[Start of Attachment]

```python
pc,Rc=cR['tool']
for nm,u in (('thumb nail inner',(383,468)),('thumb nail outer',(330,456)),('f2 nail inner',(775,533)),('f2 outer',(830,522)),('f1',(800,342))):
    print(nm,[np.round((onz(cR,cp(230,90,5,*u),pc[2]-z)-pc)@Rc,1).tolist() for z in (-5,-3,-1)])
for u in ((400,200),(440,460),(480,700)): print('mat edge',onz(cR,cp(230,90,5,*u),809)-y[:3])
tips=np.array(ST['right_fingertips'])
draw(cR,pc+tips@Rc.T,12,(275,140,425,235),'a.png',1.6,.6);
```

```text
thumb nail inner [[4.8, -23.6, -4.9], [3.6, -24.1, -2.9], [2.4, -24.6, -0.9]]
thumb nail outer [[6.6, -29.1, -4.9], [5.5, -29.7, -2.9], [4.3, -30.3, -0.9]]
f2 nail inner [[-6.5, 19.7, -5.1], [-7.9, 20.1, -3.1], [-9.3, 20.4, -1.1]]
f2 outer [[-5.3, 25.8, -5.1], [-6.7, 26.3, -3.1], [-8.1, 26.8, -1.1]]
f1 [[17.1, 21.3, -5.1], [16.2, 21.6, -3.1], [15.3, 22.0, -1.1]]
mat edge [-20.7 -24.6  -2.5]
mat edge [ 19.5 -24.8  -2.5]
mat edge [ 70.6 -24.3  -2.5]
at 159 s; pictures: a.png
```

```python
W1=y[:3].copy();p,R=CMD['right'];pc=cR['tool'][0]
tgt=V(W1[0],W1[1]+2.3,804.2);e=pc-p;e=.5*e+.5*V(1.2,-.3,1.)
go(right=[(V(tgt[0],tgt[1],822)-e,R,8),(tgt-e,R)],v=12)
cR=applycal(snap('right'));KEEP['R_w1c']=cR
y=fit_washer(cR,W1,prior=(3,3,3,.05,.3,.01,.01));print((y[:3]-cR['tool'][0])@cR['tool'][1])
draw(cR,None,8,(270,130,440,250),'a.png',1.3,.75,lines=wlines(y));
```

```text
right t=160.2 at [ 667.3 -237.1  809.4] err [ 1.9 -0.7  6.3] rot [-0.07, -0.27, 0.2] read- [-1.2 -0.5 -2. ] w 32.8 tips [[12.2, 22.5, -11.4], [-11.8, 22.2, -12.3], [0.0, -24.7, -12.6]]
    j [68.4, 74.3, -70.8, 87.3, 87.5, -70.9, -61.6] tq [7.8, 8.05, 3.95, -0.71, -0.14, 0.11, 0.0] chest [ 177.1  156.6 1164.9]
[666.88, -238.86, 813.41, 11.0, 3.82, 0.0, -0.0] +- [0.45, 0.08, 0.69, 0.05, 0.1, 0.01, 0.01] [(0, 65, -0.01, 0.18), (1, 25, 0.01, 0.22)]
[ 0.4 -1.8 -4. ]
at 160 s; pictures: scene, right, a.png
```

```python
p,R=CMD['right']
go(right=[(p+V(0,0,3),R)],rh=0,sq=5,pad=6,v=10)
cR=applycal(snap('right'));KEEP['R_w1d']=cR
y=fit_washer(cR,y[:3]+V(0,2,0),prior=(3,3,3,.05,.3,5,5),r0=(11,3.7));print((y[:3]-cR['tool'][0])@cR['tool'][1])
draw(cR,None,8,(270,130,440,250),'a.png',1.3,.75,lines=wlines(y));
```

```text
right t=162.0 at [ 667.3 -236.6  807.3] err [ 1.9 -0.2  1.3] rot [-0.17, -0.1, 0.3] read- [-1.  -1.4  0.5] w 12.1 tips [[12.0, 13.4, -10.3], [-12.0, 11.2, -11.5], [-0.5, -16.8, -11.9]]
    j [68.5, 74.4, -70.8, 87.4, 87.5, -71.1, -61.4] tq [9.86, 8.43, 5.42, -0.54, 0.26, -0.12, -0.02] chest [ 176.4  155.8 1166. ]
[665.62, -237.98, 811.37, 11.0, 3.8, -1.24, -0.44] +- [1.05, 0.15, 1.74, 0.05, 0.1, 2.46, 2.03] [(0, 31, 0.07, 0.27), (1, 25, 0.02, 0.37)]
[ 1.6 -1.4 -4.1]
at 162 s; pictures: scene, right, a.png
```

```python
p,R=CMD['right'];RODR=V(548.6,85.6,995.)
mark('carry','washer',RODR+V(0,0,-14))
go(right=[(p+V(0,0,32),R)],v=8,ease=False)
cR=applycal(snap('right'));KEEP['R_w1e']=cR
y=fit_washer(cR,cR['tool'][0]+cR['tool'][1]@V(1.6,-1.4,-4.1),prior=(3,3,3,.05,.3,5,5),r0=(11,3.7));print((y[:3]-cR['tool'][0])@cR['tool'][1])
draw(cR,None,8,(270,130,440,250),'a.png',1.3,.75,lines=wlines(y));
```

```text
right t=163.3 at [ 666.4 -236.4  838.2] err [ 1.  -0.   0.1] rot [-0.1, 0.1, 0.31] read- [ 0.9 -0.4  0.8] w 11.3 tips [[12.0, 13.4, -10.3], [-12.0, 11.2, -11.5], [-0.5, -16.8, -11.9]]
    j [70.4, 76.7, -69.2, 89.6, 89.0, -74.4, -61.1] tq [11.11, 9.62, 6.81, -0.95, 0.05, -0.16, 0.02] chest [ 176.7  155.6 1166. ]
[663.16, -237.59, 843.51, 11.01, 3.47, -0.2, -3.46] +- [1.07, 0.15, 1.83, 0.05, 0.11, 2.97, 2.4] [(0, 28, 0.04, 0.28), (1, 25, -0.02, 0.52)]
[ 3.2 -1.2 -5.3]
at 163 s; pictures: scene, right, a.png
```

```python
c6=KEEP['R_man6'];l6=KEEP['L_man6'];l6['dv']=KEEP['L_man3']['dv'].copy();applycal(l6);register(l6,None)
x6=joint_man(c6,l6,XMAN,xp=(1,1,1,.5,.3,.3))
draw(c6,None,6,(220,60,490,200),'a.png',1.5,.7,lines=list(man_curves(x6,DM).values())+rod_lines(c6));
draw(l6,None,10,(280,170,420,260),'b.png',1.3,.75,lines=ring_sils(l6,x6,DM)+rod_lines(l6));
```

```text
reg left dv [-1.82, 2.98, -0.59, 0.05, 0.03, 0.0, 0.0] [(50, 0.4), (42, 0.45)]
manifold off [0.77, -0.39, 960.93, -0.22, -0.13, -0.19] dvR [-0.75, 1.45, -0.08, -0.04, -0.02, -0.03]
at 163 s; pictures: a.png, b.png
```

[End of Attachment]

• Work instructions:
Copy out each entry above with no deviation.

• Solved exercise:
```python
pc,Rc=cR['tool']
for nm,u in (('thumb nail inner',(383,468)),('thumb nail outer',(330,456)),('f2 nail inner',(775,533)),('f2 outer',(830,522)),('f1',(800,342))):
    print(nm,[np.round((onz(cR,cp(230,90,5,*u),pc[2]-z)-pc)@Rc,1).tolist() for z in (-5,-3,-1)])
for u in ((400,200),(440,460),(480,700)): print('mat edge',onz(cR,cp(230,90,5,*u),809)-y[:3])
tips=np.array(ST['right_fingertips'])
draw(cR,pc+tips@Rc.T,12,(275,140,425,235),'a.png',1.6,.6);
```

```text
thumb nail inner [[4.8, -23.6, -4.9], [3.6, -24.1, -2.9], [2.4, -24.6, -0.9]]
thumb nail outer [[6.6, -29.1, -4.9], [5.5, -29.7, -2.9], [4.3, -30.3, -0.9]]
f2 nail inner [[-6.5, 19.7, -5.1], [-7.9, 20.1, -3.1], [-9.3, 20.4, -1.1]]
f2 outer [[-5.3, 25.8, -5.1], [-6.7, 26.3, -3.1], [-8.1, 26.8, -1.1]]
f1 [[17.1, 21.3, -5.1], [16.2, 21.6, -3.1], [15.3, 22.0, -1.1]]
mat edge [-20.7 -24.6  -2.5]
mat edge [ 19.5 -24.8  -2.5]
mat edge [ 70.6 -24.3  -2.5]
at 159 s; pictures: a.png
```

```python
W1=y[:3].copy();p,R=CMD['right'];pc=cR['tool'][0]
tgt=V(W1[0],W1[1]+2.3,804.2);e=pc-p;e=.5*e+.5*V(1.2,-.3,1.)
go(right=[(V(tgt[0],tgt[1],822)-e,R,8),(tgt-e,R)],v=12)
cR=applycal(snap('right'));KEEP['R_w1c']=cR
y=fit_washer(cR,W1,prior=(3,3,3,.05,.3,.01,.01));print((y[:3]-cR['tool'][0])@cR['tool'][1])
draw(cR,None,8,(270,130,440,250),'a.png',1.3,.75,lines=wlines(y));
```

```text
right t=160.2 at [ 667.3 -237.1  809.4] err [ 1.9 -0.7  6.3] rot [-0.07, -0.27, 0.2] read- [-1.2 -0.5 -2. ] w 32.8 tips [[12.2, 22.5, -11.4], [-11.8, 22.2, -12.3], [0.0, -24.7, -12.6]]
    j [68.4, 74.3, -70.8, 87.3, 87.5, -70.9, -61.6] tq [7.8, 8.05, 3.95, -0.71, -0.14, 0.11, 0.0] chest [ 177.1  156.6 1164.9]
[666.88, -238.86, 813.41, 11.0, 3.82, 0.0, -0.0] +- [0.45, 0.08, 0.69, 0.05, 0.1, 0.01, 0.01] [(0, 65, -0.01, 0.18), (1, 25, 0.01, 0.22)]
[ 0.4 -1.8 -4. ]
at 160 s; pictures: scene, right, a.png
```

```python
p,R=CMD['right']
go(right=[(p+V(0,0,3),R)],rh=0,sq=5,pad=6,v=10)
cR=applycal(snap('right'));KEEP['R_w1d']=cR
y=fit_washer(cR,y[:3]+V(0,2,0),prior=(3,3,3,.05,.3,5,5),r0=(11,3.7));print((y[:3]-cR['tool'][0])@cR['tool'][1])
draw(cR,None,8,(270,130,440,250),'a.png',1.3,.75,lines=wlines(y));
```

```text
right t=162.0 at [ 667.3 -236.6  807.3] err [ 1.9 -0.2  1.3] rot [-0.17, -0.1, 0.3] read- [-1.  -1.4  0.5] w 12.1 tips [[12.0, 13.4, -10.3], [-12.0, 11.2, -11.5], [-0.5, -16.8, -11.9]]
    j [68.5, 74.4, -70.8, 87.4, 87.5, -71.1, -61.4] tq [9.86, 8.43, 5.42, -0.54, 0.26, -0.12, -0.02] chest [ 176.4  155.8 1166. ]
[665.62, -237.98, 811.37, 11.0, 3.8, -1.24, -0.44] +- [1.05, 0.15, 1.74, 0.05, 0.1, 2.46, 2.03] [(0, 31, 0.07, 0.27), (1, 25, 0.02, 0.37)]
[ 1.6 -1.4 -4.1]
at 162 s; pictures: scene, right, a.png
```

```python
p,R=CMD['right'];RODR=V(548.6,85.6,995.)
mark('carry','washer',RODR+V(0,0,-14))
go(right=[(p+V(0,0,32),R)],v=8,ease=False)
cR=applycal(snap('right'));KEEP['R_w1e']=cR
y=fit_washer(cR,cR['tool'][0]+cR['tool'][1]@V(1.6,-1.4,-4.1),prior=(3,3,3,.05,.3,5,5),r0=(11,3.7));print((y[:3]-cR['tool'][0])@cR['tool'][1])
draw(cR,None,8,(270,130,440,250),'a.png',1.3,.75,lines=wlines(y));
```

```text
right t=163.3 at [ 666.4 -236.4  838.2] err [ 1.  -0.   0.1] rot [-0.1, 0.1, 0.31] read- [ 0.9 -0.4  0.8] w 11.3 tips [[12.0, 13.4, -10.3], [-12.0, 11.2, -11.5], [-0.5, -16.8, -11.9]]
    j [70.4, 76.7, -69.2, 89.6, 89.0, -74.4, -61.1] tq [11.11, 9.62, 6.81, -0.95, 0.05, -0.16, 0.02] chest [ 176.7  155.6 1166. ]
[663.16, -237.59, 843.51, 11.01, 3.47, -0.2, -3.46] +- [1.07, 0.15, 1.83, 0.05, 0.11, 2.97, 2.4] [(0, 28, 0.04, 0.28), (1, 25, -0.02, 0.52)]
[ 3.2 -1.2 -5.3]
at 163 s; pictures: scene, right, a.png
```

```python
c6=KEEP['R_man6'];l6=KEEP['L_man6'];l6['dv']=KEEP['L_man3']['dv'].copy();applycal(l6);register(l6,None)
x6=joint_man(c6,l6,XMAN,xp=(1,1,1,.5,.3,.3))
draw(c6,None,6,(220,60,490,200),'a.png',1.5,.7,lines=list(man_curves(x6,DM).values())+rod_lines(c6));
draw(l6,None,10,(280,170,420,260),'b.png',1.3,.75,lines=ring_sils(l6,x6,DM)+rod_lines(l6));
```

```text
reg left dv [-1.82, 2.98, -0.59, 0.05, 0.03, 0.0, 0.0] [(50, 0.4), (42, 0.45)]
manifold off [0.77, -0.39, 960.93, -0.22, -0.13, -0.19] dvR [-0.75, 1.45, -0.08, -0.04, -0.02, -0.03]
at 163 s; pictures: a.png, b.png
```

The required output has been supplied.